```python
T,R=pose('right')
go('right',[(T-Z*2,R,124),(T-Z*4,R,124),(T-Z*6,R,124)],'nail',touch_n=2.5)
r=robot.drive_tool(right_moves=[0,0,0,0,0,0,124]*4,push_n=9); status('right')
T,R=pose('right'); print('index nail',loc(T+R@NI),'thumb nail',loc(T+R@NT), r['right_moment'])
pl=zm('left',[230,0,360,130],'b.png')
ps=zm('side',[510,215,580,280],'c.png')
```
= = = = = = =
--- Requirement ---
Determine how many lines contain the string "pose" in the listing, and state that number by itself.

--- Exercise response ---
2